My brows shot up, matching the sudden spike in my heart rate. “Your room?”

Blushing, she tucked her hair behind her ear and hurried to say, “It’s just that I don’t normally stay down here… I mean I do, but I don’t…because…I…” Her voice trailed off and she sighed heavily. “Never mind, it was a stupid—”

“Okay.”

Her eyes widened. “Okay?”

I nodded. “Lead the way.”

I waited until Shannon had turned around before slapping the heel of my hand against my forehead. I was so fucking stupid. This was worse than coming inside. This was wrong.

I knew it was.

And still, I followed her up a narrow staircase, avoiding rogue Legos and stepping over children’s toys on the ascent.

The bedroom Shannon led me into at the front of the house was a glorified box room. She stepped around me, which wasn’t easy in small quarters, and turned the lock on her door before walking the four steps it took to reach her bed. Meanwhile, I stood like a tool in her tiny bedroom, not knowing what the hell I was supposed to do now.

The single bed pushed against the far side of the room took up the entire width of the wall. There was a bedside locker next to it, a chest of drawers shoved against the opposite wall, and not a lot else.

“It’s a small house for a family of eight,” Shannon acknowledged quietly, noticing my staring. She set her Coke down on her bedside locker and shrugged. “I’m the only girl so I get the box room.”

“It’s a nice room,” I replied as I walked over to her bed and sat down.

I was already in the danger zone. I might as well be comfortable.

“Don’t lie,” she said with a sad smile. “It’s a dump.”

“No,” I corrected. “It’s nice.”

I glanced around her tiny purple-painted bedroom, looking for a television set and came up empty. She didn’t have one. Didn’t have a stereo system, either.

But she had books. A lot of them.

“You weren’t messing when you said you liked to read,” I mused, eyeing several piles of neatly stacked books on her bedroom floor under the windowsill. Turning back to face her, I grinned. “Are you a little swot, Shannon Lynch?”
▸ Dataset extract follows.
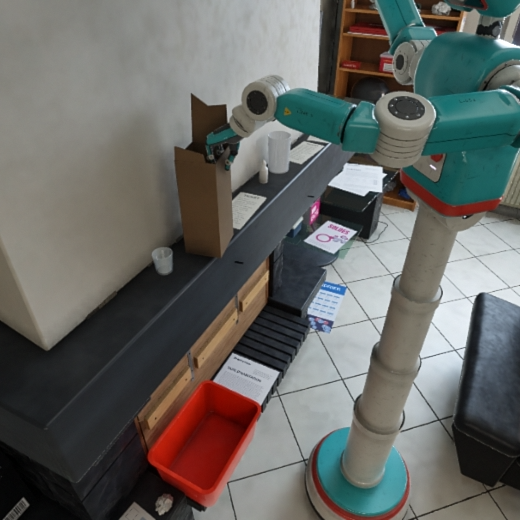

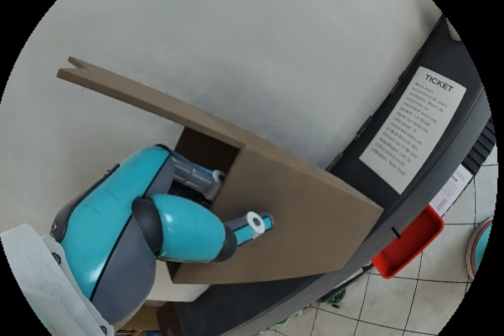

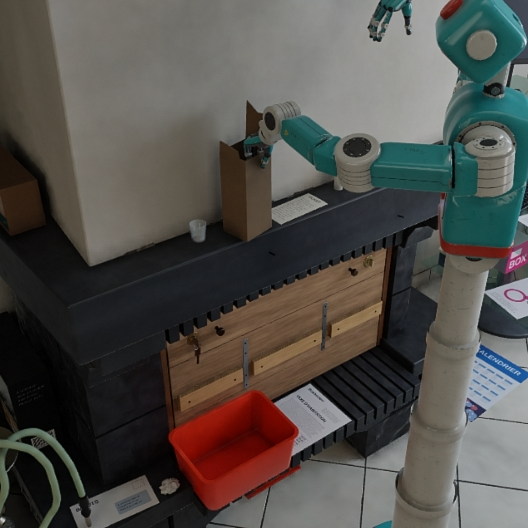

“Believe me, I wish I could call myself a swot,” she replied with a grimace. “I love to read but I’m not academically smart.”

I frowned at her in disbelief. “Bullshit.”

“No, I’m really not,” she replied, shaking her head. “I have to work so hard to keep up in my classes, and most of those are ordinary-level subjects.”

“What subjects give you the most trouble?” I asked, relaxing into the conversation.

This, I could handle.

Learning more about her fed the beast—and distracted the other beast.

“Business,” Shannon replied, scrunching her nose up at the thought. “And maths—I’m terrible with numbers.”

“Those are my best subjects,” I mused, scratching my jaw. “I’m taking business and accounting for the leaving cert next year.”